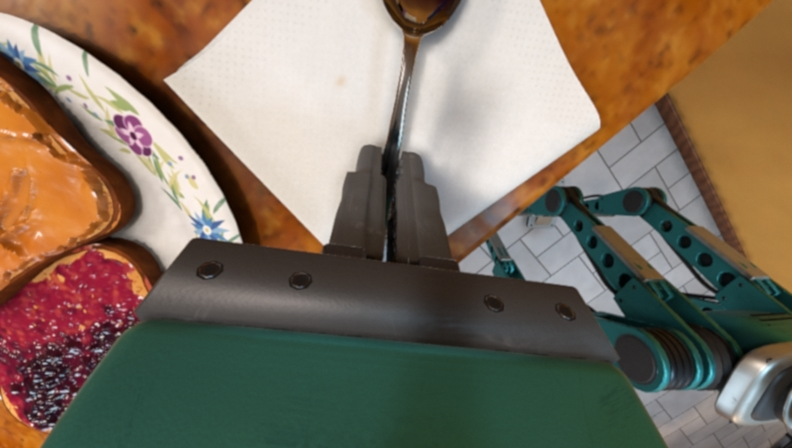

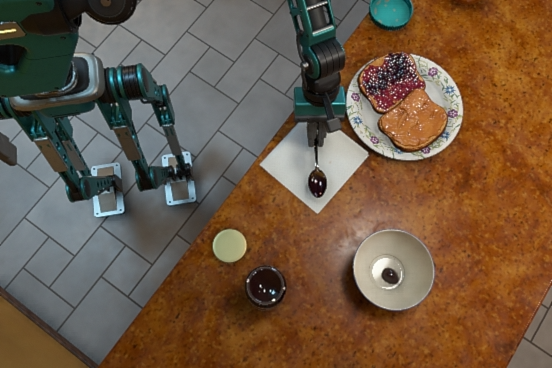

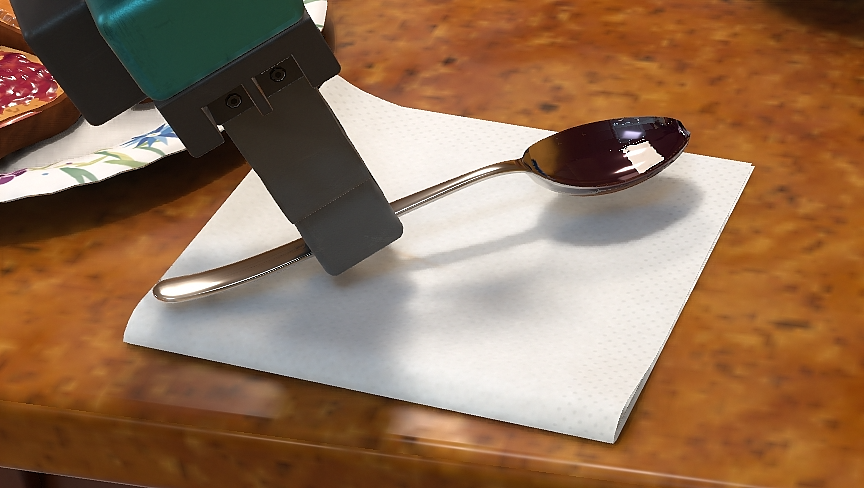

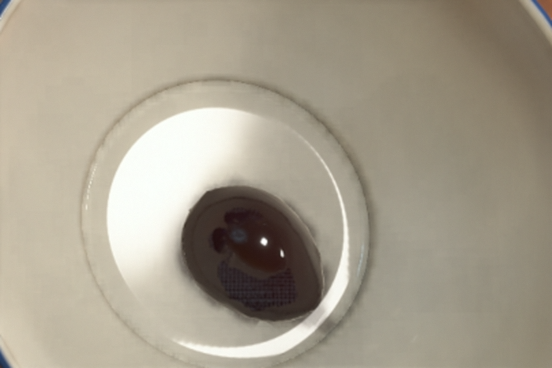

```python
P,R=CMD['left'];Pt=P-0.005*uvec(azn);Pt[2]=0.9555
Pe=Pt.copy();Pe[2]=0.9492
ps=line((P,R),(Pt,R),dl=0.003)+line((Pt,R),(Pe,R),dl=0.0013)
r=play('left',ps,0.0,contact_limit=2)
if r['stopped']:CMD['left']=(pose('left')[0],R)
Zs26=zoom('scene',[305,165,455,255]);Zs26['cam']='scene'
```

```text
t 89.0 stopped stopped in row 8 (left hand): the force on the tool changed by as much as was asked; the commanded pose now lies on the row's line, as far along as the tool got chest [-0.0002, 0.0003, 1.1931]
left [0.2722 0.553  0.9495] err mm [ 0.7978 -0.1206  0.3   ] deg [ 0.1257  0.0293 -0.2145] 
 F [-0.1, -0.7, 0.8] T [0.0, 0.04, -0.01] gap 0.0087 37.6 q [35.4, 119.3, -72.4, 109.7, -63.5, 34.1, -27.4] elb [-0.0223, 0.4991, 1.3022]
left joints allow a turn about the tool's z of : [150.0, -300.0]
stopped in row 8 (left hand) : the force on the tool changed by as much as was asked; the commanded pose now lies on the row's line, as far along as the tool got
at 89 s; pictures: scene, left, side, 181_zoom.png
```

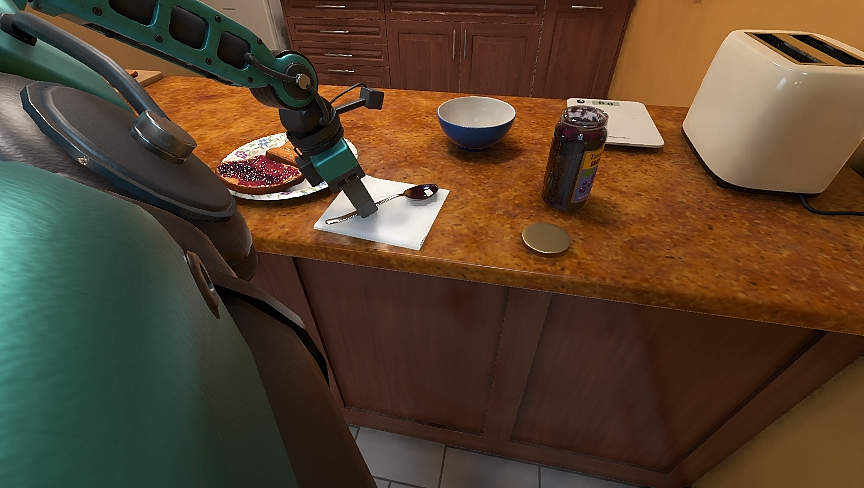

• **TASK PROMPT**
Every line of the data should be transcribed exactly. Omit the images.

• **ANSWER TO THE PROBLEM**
```python
P,R=CMD['left'];Pt=P-0.005*uvec(azn);Pt[2]=0.9555
Pe=Pt.copy();Pe[2]=0.9492
ps=line((P,R),(Pt,R),dl=0.003)+line((Pt,R),(Pe,R),dl=0.0013)
r=play('left',ps,0.0,contact_limit=2)
if r['stopped']:CMD['left']=(pose('left')[0],R)
Zs26=zoom('scene',[305,165,455,255]);Zs26['cam']='scene'
```

```text
t 89.0 stopped stopped in row 8 (left hand): the force on the tool changed by as much as was asked; the commanded pose now lies on the row's line, as far along as the tool got chest [-0.0002, 0.0003, 1.1931]
left [0.2722 0.553  0.9495] err mm [ 0.7978 -0.1206  0.3   ] deg [ 0.1257  0.0293 -0.2145] 
 F [-0.1, -0.7, 0.8] T [0.0, 0.04, -0.01] gap 0.0087 37.6 q [35.4, 119.3, -72.4, 109.7, -63.5, 34.1, -27.4] elb [-0.0223, 0.4991, 1.3022]
left joints allow a turn about the tool's z of : [150.0, -300.0]
stopped in row 8 (left hand) : the force on the tool changed by as much as was asked; the commanded pose now lies on the row's line, as far along as the tool got
at 89 s; pictures: scene, left, side, 181_zoom.png
```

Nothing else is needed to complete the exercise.